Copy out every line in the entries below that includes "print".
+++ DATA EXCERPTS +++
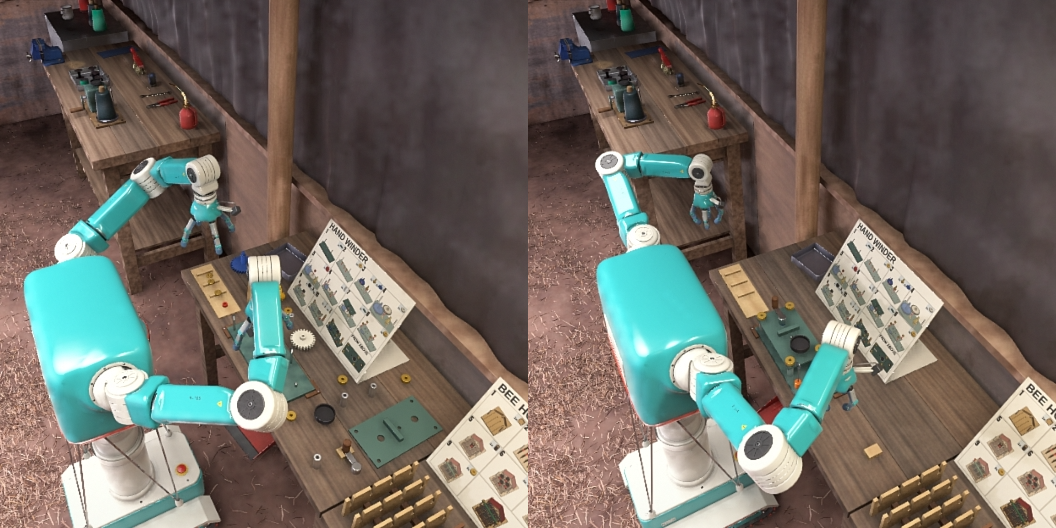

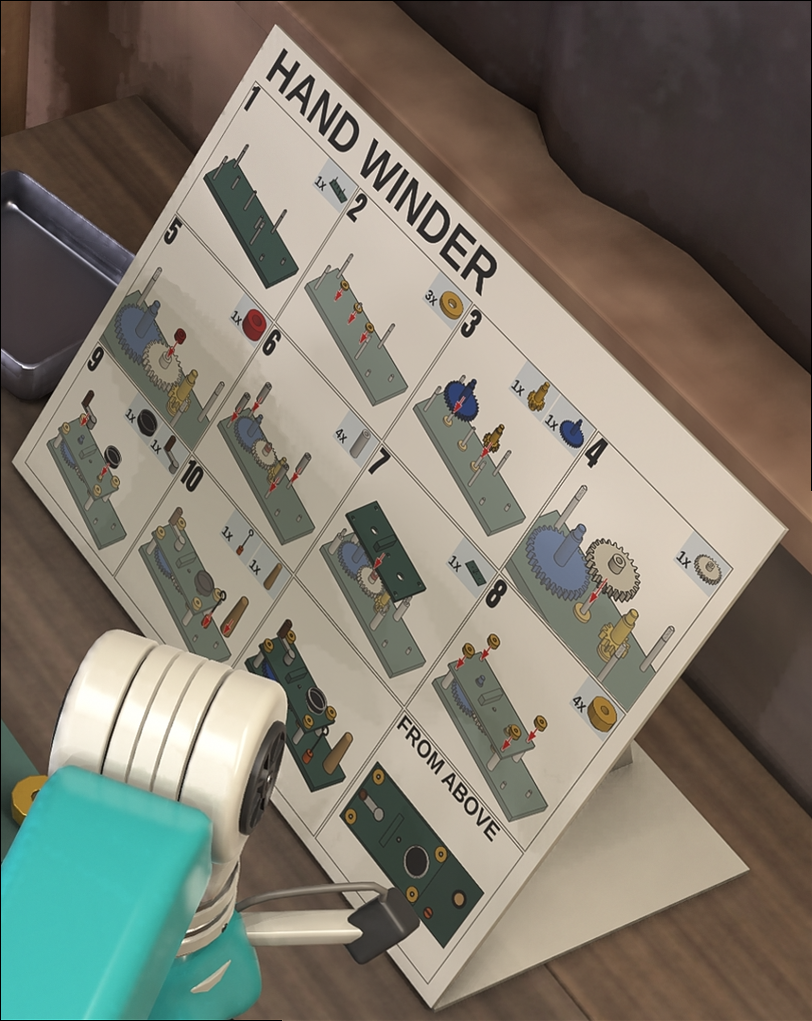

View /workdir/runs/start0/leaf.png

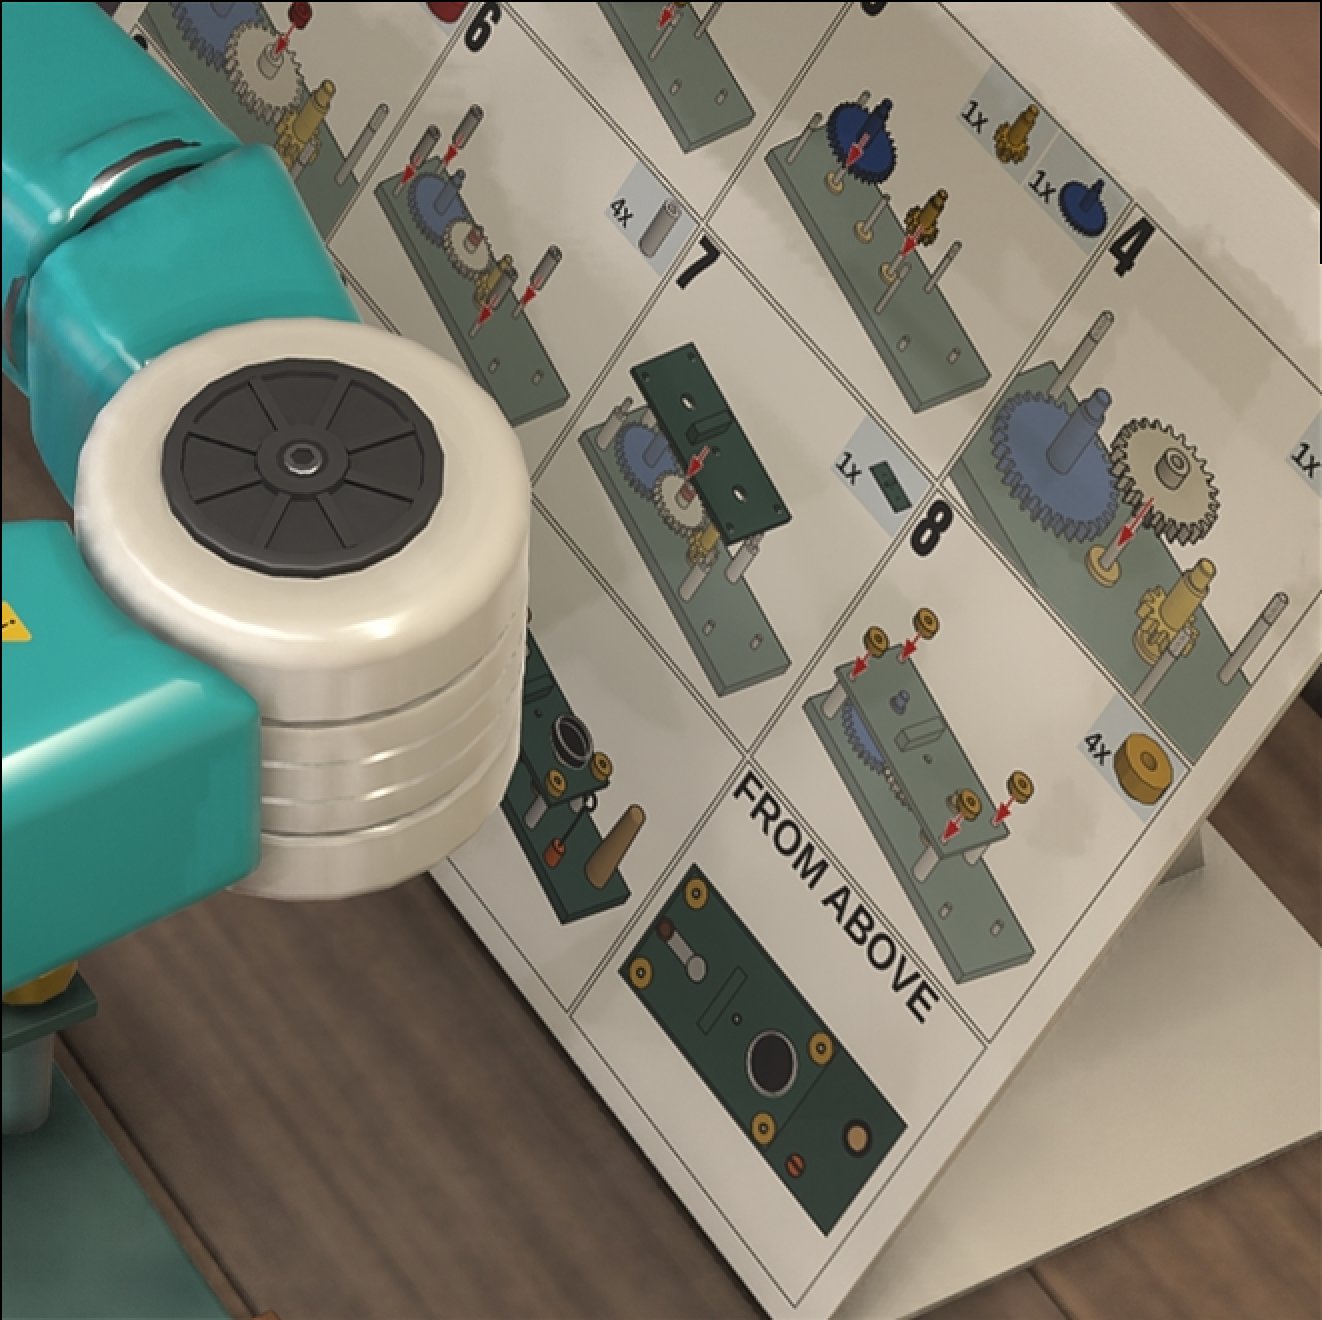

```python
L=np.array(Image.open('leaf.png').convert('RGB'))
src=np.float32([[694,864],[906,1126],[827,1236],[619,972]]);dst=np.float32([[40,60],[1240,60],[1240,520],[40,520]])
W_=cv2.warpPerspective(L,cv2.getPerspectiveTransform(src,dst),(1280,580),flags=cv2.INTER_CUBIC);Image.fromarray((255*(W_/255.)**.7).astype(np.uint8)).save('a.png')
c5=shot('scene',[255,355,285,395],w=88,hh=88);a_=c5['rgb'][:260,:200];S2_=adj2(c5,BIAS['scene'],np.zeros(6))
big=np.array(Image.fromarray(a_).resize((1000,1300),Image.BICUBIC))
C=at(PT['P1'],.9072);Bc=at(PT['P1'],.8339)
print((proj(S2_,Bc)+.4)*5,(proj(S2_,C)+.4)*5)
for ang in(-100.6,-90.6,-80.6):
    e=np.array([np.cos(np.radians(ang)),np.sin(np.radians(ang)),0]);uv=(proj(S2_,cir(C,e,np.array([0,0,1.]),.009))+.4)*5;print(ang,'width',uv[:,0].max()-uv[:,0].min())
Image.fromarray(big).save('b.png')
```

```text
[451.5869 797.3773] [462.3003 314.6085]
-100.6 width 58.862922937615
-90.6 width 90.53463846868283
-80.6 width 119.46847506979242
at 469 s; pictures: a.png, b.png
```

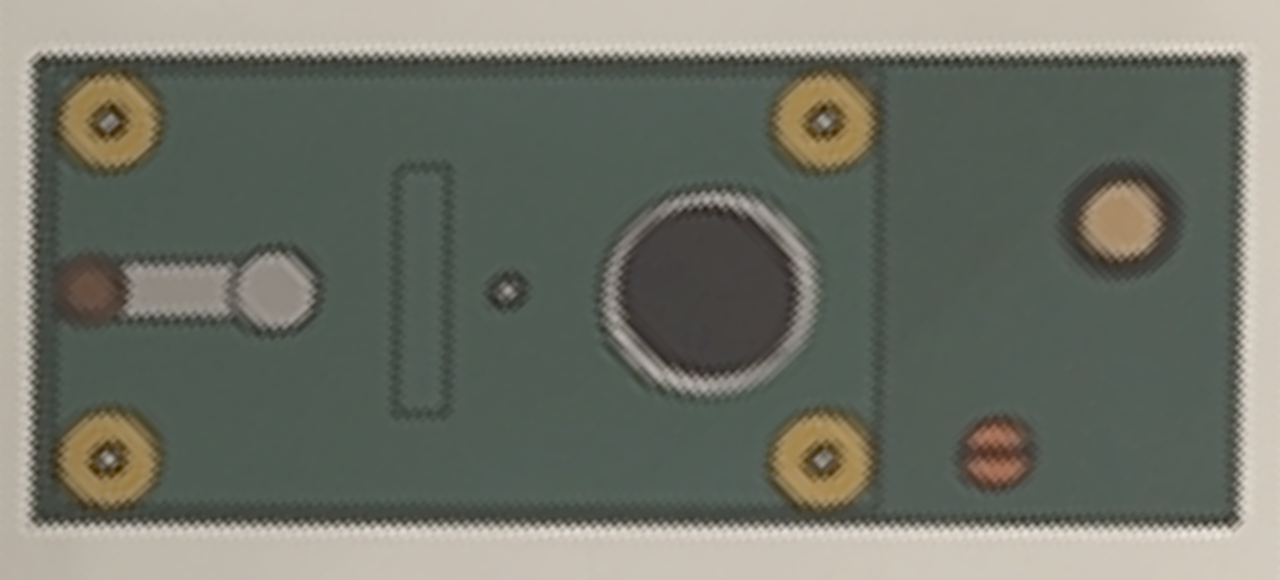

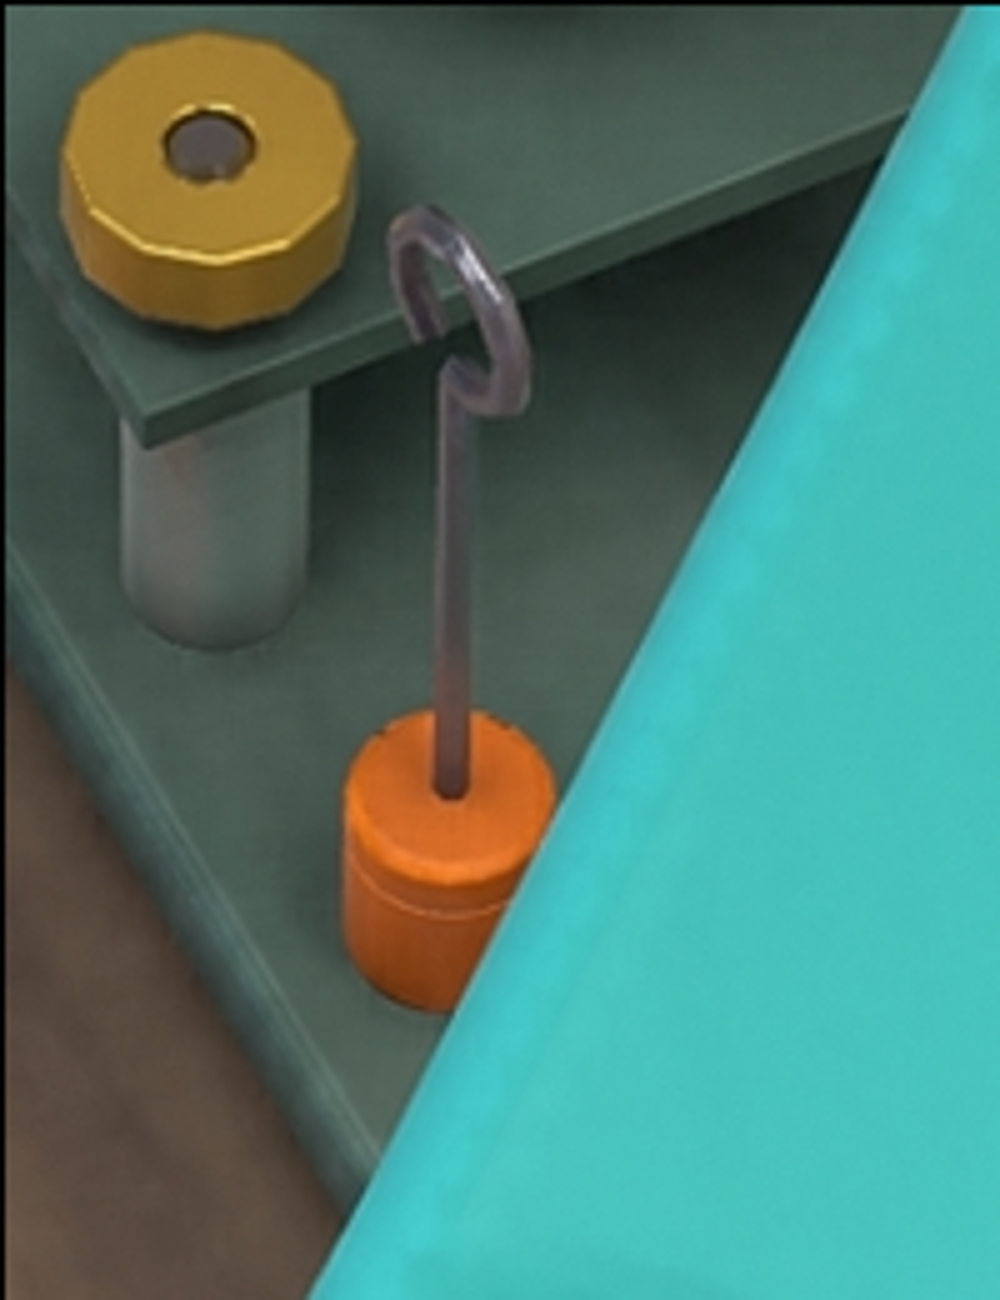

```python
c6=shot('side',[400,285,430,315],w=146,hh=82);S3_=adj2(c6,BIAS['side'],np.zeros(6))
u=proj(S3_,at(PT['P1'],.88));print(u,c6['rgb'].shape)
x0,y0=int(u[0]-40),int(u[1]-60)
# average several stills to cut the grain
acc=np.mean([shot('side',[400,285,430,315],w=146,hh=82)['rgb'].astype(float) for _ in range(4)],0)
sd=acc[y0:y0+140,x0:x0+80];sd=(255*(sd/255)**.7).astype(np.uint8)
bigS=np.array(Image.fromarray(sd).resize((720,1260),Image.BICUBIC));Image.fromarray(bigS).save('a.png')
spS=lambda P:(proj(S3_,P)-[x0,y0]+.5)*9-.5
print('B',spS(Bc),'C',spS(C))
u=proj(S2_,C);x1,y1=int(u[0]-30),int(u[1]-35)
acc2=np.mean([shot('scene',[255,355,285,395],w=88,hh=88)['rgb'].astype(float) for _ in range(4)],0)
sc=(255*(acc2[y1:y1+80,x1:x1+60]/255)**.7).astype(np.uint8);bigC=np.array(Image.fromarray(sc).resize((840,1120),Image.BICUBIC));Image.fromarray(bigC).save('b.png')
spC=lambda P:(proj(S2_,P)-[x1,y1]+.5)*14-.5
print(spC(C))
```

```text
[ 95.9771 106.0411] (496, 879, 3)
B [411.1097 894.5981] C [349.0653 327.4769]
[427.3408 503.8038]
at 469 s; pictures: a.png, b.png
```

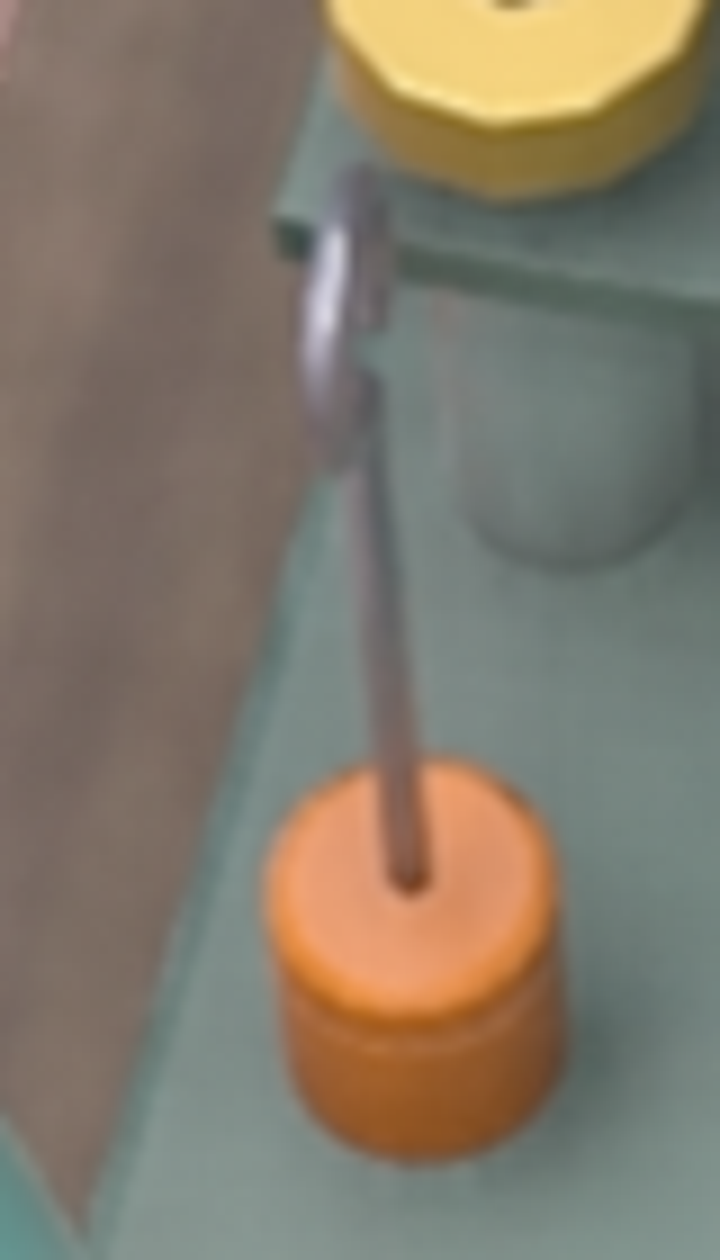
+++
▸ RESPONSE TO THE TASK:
print((proj(S2_,Bc)+.4)*5,(proj(S2_,C)+.4)*5)
    e=np.array([np.cos(np.radians(ang)),np.sin(np.radians(ang)),0]);uv=(proj(S2_,cir(C,e,np.array([0,0,1.]),.009))+.4)*5;print(ang,'width',uv[:,0].max()-uv[:,0].min())
u=proj(S3_,at(PT['P1'],.88));print(u,c6['rgb'].shape)
print('B',spS(Bc),'C',spS(C))
print(spC(C))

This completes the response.